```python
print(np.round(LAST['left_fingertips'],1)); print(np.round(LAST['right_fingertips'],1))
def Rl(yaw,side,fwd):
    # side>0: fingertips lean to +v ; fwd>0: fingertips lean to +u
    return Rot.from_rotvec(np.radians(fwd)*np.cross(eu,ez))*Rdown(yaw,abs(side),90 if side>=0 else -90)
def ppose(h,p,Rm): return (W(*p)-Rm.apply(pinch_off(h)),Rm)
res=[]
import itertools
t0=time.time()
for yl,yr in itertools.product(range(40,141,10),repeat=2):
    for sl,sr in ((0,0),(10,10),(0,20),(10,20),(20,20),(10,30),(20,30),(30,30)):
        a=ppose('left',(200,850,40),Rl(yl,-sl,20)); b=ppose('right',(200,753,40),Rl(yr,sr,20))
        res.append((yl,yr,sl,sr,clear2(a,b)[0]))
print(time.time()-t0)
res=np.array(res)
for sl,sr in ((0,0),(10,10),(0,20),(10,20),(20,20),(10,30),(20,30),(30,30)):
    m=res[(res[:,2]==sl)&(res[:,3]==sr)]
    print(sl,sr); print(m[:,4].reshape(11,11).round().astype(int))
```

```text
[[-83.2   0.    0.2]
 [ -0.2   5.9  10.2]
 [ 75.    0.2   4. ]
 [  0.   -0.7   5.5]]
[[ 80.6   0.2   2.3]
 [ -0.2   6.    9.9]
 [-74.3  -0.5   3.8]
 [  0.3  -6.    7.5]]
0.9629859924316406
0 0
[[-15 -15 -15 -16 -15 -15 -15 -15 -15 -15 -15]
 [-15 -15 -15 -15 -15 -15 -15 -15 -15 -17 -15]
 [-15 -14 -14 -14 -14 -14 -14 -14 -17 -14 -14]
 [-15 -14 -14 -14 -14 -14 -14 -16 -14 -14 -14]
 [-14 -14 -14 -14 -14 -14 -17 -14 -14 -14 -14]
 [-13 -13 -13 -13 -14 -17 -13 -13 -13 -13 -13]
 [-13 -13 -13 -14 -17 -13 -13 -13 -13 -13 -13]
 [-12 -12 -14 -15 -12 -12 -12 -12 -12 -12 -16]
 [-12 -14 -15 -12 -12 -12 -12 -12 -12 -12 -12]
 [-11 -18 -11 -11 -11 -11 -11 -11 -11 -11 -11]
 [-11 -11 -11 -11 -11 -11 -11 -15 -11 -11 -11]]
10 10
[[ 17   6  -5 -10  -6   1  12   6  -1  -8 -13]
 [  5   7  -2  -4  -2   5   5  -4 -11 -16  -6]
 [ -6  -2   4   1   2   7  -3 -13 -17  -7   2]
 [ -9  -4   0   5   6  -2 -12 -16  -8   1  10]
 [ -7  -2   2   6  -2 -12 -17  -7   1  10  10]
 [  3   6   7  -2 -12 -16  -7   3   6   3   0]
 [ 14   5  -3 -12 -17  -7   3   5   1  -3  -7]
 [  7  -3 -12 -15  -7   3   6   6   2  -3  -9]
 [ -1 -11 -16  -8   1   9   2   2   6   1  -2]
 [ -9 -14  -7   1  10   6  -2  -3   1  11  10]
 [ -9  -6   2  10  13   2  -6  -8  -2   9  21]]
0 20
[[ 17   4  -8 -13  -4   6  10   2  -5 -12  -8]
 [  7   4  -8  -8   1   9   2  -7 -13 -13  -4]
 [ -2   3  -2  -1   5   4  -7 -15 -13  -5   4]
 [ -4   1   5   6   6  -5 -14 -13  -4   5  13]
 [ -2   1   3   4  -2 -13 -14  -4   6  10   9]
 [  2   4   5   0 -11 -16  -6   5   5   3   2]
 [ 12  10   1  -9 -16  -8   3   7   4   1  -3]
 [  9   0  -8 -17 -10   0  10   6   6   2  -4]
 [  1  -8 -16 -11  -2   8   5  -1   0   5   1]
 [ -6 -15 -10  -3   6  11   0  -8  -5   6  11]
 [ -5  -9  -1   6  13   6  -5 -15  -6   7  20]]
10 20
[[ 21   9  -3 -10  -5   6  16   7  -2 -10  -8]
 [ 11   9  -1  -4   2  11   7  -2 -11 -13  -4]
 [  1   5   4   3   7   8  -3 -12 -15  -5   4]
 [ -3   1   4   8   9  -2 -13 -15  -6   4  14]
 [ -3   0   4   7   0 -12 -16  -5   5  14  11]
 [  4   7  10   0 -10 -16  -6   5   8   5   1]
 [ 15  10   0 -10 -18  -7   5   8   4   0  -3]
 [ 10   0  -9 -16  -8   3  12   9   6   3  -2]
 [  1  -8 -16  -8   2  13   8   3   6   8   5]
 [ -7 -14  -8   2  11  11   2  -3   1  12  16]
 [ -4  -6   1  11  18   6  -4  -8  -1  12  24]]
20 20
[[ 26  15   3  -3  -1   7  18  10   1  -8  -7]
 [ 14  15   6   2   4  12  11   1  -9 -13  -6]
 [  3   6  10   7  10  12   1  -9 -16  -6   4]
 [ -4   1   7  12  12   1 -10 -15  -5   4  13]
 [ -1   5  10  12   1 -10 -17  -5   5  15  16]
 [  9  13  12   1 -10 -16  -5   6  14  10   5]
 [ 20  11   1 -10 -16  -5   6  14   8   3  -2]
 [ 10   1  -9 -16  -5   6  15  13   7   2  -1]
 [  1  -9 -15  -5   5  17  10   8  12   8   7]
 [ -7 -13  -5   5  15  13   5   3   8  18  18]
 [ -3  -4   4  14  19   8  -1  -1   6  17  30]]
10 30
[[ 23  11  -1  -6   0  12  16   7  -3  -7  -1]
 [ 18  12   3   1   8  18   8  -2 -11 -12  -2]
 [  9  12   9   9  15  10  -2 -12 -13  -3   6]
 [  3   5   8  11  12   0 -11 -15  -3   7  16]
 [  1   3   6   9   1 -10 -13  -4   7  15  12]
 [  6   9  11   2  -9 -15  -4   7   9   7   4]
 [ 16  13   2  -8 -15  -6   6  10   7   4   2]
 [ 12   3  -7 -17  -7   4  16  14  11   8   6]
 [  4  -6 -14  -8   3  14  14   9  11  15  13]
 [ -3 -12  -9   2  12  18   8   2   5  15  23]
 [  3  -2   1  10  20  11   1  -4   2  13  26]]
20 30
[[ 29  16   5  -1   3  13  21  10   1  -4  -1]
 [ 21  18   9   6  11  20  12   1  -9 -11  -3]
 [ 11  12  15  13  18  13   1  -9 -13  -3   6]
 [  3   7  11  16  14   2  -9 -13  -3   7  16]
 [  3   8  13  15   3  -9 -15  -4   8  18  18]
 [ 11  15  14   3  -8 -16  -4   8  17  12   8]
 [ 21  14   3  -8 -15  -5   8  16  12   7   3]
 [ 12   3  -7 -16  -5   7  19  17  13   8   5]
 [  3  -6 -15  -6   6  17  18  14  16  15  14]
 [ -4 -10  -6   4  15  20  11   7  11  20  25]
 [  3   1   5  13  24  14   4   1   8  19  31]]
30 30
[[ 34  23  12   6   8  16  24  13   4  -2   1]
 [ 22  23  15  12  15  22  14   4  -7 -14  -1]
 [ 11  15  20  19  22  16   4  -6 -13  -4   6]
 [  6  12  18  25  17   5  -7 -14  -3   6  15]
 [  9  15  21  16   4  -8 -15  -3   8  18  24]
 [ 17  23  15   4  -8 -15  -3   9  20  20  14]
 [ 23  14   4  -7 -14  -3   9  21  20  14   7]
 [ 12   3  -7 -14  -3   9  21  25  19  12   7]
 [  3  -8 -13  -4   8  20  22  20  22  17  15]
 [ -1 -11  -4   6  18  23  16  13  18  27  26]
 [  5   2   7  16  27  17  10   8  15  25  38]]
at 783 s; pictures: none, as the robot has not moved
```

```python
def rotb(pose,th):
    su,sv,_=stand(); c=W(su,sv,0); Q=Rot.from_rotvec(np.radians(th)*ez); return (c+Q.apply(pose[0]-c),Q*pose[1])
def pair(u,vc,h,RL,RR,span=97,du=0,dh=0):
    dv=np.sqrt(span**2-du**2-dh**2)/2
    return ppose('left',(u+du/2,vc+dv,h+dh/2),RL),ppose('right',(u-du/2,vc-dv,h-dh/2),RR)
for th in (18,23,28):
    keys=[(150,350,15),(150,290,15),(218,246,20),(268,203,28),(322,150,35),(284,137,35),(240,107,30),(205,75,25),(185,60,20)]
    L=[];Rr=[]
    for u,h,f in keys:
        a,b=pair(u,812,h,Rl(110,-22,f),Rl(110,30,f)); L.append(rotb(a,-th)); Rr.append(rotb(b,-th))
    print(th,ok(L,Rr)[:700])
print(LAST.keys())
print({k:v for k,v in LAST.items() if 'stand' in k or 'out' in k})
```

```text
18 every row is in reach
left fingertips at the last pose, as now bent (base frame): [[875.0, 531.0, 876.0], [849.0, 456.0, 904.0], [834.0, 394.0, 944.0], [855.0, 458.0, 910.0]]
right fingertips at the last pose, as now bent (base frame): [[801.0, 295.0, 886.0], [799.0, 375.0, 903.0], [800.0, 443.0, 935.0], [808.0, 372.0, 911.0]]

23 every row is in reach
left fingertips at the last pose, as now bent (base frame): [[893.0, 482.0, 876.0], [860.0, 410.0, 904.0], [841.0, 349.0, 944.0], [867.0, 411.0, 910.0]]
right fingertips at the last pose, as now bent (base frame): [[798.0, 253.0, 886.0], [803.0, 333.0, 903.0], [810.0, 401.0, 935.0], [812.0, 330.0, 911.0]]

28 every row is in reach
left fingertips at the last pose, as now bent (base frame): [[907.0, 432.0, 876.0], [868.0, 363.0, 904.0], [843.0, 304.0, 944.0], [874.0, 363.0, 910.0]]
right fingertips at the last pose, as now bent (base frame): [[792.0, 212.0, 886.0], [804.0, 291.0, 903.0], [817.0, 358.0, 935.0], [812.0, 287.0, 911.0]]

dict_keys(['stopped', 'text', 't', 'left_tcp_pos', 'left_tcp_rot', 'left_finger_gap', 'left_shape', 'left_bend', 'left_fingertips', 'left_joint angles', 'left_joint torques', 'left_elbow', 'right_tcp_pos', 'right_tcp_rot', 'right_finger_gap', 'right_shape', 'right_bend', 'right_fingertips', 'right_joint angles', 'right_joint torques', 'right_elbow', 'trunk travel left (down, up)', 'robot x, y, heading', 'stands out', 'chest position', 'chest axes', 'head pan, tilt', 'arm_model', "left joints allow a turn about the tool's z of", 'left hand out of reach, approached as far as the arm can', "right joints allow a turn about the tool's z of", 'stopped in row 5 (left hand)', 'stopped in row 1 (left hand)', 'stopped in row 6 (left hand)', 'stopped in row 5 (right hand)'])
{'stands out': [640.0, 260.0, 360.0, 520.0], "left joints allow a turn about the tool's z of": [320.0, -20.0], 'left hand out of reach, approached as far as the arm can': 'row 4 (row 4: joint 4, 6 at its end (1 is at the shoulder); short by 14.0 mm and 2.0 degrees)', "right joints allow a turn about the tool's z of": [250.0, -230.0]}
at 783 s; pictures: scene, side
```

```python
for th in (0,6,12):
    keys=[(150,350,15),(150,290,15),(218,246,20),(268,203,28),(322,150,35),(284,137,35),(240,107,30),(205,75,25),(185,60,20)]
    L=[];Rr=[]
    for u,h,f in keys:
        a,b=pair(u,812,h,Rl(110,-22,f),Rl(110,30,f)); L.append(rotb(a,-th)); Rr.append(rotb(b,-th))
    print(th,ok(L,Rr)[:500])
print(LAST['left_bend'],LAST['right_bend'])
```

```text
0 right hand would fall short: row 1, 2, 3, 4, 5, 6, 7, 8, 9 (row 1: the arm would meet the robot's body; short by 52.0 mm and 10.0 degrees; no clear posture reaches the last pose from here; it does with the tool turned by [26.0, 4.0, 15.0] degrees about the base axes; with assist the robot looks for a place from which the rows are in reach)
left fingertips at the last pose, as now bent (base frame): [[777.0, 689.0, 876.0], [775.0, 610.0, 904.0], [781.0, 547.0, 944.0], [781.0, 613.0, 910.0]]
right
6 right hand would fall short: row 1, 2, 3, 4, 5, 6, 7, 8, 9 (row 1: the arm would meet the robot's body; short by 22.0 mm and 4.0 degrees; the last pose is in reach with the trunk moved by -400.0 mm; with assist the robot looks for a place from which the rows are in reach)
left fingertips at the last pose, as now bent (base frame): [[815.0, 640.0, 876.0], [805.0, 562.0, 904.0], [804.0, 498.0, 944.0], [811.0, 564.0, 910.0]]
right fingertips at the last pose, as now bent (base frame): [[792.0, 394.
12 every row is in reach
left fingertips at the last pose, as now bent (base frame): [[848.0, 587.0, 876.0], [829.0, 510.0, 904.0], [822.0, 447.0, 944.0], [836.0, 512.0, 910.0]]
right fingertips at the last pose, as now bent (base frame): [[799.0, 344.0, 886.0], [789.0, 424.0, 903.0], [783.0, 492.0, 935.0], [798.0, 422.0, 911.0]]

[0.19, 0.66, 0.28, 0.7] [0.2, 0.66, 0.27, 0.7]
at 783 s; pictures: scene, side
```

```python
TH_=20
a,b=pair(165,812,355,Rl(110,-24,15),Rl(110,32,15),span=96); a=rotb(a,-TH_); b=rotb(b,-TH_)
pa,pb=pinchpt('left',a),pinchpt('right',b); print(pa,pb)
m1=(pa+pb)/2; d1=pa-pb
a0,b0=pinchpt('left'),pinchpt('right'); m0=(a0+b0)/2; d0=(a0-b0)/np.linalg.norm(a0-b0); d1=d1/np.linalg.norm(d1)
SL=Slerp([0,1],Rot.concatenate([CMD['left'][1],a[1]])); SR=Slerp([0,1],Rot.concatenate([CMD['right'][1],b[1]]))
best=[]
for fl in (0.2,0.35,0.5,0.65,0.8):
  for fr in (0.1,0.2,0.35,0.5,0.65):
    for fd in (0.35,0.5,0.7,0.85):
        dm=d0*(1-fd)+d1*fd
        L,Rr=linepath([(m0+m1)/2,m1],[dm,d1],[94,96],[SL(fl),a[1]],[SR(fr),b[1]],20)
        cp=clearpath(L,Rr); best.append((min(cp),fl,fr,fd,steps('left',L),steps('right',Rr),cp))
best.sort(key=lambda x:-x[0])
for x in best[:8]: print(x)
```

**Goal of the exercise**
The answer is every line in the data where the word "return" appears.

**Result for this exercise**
    return Rot.from_rotvec(np.radians(fwd)*np.cross(eu,ez))*Rdown(yaw,abs(side),90 if side>=0 else -90)
def ppose(h,p,Rm): return (W(*p)-Rm.apply(pinch_off(h)),Rm)
    su,sv,_=stand(); c=W(su,sv,0); Q=Rot.from_rotvec(np.radians(th)*ez); return (c+Q.apply(pose[0]-c),Q*pose[1])
    return ppose('left',(u+du/2,vc+dv,h+dh/2),RL),ppose('right',(u-du/2,vc-dv,h-dh/2),RR)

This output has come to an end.